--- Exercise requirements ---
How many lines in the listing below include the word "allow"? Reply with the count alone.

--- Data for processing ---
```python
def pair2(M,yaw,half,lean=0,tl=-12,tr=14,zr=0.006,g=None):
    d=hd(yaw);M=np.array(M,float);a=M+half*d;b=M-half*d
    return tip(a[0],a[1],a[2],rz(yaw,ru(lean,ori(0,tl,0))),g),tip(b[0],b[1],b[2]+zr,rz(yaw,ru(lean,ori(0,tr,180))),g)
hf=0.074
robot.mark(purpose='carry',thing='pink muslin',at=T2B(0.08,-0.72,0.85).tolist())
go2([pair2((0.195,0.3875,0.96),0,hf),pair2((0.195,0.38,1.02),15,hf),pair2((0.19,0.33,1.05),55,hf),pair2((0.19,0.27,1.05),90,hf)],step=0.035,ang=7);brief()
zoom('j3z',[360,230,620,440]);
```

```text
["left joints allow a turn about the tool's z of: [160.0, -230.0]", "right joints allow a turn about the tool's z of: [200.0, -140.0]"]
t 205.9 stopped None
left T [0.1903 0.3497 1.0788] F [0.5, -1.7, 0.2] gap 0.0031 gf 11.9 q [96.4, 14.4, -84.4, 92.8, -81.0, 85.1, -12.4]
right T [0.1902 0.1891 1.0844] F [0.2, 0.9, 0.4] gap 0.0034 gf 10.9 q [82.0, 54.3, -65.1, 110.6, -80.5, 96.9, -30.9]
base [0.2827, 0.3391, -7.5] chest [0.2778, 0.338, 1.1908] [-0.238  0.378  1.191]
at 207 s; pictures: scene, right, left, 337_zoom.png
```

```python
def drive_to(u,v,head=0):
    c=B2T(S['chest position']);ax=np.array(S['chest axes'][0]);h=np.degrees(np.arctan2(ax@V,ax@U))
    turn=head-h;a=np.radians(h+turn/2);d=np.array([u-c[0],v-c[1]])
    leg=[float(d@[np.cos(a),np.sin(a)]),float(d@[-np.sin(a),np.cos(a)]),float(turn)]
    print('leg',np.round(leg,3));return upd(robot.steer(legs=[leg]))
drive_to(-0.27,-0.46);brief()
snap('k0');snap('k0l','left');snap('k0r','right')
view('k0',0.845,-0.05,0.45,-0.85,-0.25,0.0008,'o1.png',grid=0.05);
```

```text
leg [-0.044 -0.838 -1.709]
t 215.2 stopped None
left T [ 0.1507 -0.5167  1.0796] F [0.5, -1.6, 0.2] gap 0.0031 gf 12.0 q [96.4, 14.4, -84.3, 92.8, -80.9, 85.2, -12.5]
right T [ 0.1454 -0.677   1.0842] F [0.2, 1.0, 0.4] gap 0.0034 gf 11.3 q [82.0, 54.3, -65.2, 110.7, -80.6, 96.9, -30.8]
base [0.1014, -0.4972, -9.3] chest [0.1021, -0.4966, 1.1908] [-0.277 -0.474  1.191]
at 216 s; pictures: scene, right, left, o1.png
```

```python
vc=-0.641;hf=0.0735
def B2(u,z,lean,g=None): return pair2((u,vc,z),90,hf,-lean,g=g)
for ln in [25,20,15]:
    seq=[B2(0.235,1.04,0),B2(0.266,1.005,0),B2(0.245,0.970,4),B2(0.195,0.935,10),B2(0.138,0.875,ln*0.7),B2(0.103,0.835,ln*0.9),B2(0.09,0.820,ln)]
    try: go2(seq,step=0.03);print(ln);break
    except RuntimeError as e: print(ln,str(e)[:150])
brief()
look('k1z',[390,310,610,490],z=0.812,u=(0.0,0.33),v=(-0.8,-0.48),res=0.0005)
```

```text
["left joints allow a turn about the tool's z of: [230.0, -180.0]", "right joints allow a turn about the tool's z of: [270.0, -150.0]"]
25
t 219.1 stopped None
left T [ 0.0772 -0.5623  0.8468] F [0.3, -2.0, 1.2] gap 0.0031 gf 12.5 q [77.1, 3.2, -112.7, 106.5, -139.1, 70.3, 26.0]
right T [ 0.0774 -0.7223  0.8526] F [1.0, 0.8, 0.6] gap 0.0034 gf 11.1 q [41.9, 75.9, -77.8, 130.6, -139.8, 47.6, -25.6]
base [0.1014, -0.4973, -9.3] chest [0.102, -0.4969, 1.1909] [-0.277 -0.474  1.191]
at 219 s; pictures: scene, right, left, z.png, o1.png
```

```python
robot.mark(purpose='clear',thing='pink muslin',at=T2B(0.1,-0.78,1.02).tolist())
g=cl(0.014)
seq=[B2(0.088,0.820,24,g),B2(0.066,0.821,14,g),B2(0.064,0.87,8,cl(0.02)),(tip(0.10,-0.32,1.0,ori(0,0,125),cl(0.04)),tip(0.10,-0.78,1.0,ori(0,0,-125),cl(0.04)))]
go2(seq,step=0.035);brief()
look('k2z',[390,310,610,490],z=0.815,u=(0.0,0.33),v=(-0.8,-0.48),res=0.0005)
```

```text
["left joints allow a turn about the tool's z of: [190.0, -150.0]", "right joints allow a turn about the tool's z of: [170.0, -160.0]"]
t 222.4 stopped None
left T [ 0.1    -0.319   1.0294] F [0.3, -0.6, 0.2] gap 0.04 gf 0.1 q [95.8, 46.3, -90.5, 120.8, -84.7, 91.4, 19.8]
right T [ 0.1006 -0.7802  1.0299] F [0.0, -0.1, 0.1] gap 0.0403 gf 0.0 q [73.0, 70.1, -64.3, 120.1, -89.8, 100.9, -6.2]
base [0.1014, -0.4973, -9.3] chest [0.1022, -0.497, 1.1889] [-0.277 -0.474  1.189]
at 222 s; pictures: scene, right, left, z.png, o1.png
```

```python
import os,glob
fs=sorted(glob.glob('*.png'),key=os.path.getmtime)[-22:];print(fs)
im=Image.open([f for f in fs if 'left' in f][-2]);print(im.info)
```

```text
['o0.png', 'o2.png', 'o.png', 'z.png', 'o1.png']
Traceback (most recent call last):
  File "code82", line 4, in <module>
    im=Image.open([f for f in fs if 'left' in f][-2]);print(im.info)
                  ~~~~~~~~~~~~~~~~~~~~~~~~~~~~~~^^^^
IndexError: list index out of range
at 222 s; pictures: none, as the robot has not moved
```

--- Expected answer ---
3